Description: Woody climbing
vines, to 35 m high (usually pruned and trained to a much lesser height); bark
shredding; foliage leaves alternate, with single tendrils opposite some leaves;
at least every third node lacking a tendril; tendrils slender, once or twice
branched, to >30 cm long. Leaves 5–15 cm long, orbicular and palmately
lobed, or rarely reniform and unlobed; base cordate, or nearly truncate if
unlobed; lobe apices broadly acute to obtuse; margins coarsely and irregularly
serrate-dentate to serrate; main venation palmate; upper surface glabrous,
sometimes pubescent over veins; lower surface glabrous to pubescent.

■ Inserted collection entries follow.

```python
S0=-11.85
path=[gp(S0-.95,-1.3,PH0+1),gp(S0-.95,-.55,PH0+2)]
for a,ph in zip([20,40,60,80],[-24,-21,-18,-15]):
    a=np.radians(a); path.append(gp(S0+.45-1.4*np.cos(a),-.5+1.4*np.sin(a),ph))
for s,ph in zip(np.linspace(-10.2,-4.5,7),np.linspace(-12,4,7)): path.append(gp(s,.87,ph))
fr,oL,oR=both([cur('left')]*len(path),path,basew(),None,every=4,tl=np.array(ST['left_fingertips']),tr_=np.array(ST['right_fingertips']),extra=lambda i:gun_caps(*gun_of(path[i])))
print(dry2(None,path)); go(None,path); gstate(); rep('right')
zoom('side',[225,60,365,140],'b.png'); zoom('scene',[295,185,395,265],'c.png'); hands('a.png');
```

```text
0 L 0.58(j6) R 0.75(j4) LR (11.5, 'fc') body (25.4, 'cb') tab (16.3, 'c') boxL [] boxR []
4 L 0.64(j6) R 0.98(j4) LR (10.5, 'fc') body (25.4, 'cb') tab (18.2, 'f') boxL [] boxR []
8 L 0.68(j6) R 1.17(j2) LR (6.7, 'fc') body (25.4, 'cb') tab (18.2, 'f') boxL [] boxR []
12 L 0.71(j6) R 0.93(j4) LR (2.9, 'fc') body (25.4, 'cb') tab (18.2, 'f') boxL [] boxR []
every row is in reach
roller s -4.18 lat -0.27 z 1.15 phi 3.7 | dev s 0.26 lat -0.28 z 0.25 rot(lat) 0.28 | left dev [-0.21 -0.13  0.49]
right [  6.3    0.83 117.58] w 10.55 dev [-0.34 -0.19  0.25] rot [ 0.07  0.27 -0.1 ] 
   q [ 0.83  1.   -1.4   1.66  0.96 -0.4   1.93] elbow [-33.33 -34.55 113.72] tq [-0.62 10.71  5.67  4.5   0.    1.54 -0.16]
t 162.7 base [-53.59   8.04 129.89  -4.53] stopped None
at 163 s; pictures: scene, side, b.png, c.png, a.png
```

Inflorescences lateral, opposite the leaves, paniculate, many-flowered; flowers
hermaphroditic or unisexual and plants dioecious (in wild plants). Flowers
small, greenish; sepals 5, fused into slightly 5-lobed cup; petals 5, ca. 5 mm
long, free at base but fused at apex, deciduous; stamens 5. Fruit a fleshy,
juicy berry, yellowish to red, purple or black, 6–30 mm long, oblong to
ellipsoid or globose; seeds absent or 1–2(–3) per fruit, often reduced.
Parts
in Commerce:
Seed (in addition to fruit, juice, skins, and derived products)
Identification:
- Pear-shaped to
ovoid with a distinct narrow end or beak, moderately flattened, often
irregularly shaped depending upon number of seeds in fruit
- Size varies
among cultivars, usually (4.5–)5.5–8(–11) mm long
- Surface hard,
deep brown
- Broad end
emarginate (notched)
- One broad side
has a prominent longitudinal ridge (raphe) with a groove on either side
- Opposite side of
seed has groove running from apical notch to a circular scar (“chalazal
knot”) in middle of seed surface
- Narrow sides of
seed smoothly curved
Adulterants: Grape seed is always
harvested from cultivated grapes, so confusion of identity is essentially
impossible. Some cultivars produce an excessive number of undeveloped sterile
seeds, which float in water, whereas good seeds sink. Aside from V. vinifera
itself, the native V. rotundifolia Michx. (Muscadine Grape) is the most
commonly cultivated species of Vitis in North America. Its seeds are
oblong with a short beak and several conspicuous transverse ridges on the
sides.
References:
International Plant Genetic Resources Institute. Descriptors
for Grapevine (Vitis spp.). Rome: IPGRI; 1997.
Webb DA. Vitis. In: Tutin TG, Heywood VH, Burges NA, et al., eds. Flora Europaea. Vol. 2. Cambridge: Cambridge University Press; 1968:246.
Figure 84: Vitis vinifera seed.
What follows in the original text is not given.